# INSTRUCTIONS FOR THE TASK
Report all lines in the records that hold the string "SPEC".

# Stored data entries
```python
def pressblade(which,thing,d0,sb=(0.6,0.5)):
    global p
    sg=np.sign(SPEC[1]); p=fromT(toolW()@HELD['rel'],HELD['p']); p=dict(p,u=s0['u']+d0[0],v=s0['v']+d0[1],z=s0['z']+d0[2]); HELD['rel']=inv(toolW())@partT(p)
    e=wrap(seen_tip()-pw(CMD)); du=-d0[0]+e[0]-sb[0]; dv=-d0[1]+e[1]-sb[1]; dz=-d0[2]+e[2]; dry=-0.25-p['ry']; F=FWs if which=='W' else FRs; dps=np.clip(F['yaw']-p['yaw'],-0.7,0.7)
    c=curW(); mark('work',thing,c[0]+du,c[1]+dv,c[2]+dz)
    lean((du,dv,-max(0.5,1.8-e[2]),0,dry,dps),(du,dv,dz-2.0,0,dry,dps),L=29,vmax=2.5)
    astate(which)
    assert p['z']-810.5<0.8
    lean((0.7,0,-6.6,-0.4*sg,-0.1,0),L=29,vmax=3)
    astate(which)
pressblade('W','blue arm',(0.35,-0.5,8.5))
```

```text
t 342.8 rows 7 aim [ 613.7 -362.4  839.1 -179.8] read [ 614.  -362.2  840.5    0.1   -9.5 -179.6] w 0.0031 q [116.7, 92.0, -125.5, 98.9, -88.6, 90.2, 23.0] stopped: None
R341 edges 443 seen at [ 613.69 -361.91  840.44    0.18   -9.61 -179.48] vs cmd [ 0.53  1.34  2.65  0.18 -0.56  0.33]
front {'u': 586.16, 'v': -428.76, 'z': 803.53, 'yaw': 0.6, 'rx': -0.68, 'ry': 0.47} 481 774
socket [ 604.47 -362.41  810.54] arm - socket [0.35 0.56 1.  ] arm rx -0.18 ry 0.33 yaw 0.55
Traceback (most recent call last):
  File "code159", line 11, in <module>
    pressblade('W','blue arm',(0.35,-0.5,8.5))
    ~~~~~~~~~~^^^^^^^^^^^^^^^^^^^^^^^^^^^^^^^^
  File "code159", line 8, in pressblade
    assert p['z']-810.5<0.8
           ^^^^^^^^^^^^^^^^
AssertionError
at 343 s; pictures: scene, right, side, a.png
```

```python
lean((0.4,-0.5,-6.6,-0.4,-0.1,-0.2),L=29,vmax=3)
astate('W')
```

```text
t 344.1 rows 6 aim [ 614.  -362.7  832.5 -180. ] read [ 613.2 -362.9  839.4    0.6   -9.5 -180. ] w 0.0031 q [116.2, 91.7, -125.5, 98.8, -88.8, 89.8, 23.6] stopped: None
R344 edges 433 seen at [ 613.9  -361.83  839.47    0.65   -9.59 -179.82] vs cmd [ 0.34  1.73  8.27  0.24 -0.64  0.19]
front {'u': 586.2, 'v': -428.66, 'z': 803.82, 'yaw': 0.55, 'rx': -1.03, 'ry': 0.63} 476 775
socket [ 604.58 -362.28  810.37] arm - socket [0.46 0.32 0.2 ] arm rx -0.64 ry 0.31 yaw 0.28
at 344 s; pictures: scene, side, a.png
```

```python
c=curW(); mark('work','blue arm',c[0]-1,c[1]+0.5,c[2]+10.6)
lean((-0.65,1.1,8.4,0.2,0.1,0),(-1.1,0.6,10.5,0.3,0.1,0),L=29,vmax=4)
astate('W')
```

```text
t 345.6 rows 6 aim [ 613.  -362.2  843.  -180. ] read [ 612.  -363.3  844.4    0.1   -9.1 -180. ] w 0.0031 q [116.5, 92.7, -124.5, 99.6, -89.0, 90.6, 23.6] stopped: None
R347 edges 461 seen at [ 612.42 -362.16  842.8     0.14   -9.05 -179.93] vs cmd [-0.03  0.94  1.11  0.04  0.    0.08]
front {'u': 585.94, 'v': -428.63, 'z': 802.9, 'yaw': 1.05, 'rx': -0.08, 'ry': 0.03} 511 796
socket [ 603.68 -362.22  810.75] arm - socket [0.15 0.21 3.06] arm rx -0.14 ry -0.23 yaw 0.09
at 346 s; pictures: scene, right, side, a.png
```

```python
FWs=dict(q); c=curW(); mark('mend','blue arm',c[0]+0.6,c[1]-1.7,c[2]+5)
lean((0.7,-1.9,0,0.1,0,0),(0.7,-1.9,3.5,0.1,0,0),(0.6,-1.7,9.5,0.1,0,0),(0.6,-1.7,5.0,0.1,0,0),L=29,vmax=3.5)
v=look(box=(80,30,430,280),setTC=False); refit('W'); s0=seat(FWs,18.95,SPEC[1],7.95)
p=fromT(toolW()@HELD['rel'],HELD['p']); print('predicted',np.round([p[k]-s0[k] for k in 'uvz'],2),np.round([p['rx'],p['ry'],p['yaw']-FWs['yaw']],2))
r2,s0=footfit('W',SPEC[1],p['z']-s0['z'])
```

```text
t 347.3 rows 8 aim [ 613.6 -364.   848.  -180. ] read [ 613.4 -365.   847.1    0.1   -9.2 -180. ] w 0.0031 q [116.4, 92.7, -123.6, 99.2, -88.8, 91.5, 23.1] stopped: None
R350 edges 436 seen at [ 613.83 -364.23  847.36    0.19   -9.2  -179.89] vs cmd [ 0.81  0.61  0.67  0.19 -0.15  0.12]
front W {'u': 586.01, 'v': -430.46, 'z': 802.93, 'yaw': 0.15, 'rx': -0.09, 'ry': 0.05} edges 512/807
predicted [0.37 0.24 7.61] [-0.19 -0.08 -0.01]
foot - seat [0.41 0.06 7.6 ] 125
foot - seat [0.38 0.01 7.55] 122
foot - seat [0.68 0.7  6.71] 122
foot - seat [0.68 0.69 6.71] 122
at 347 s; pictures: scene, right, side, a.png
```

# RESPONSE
    sg=np.sign(SPEC[1]); p=fromT(toolW()@HELD['rel'],HELD['p']); p=dict(p,u=s0['u']+d0[0],v=s0['v']+d0[1],z=s0['z']+d0[2]); HELD['rel']=inv(toolW())@partT(p)
v=look(box=(80,30,430,280),setTC=False); refit('W'); s0=seat(FWs,18.95,SPEC[1],7.95)
r2,s0=footfit('W',SPEC[1],p['z']-s0['z'])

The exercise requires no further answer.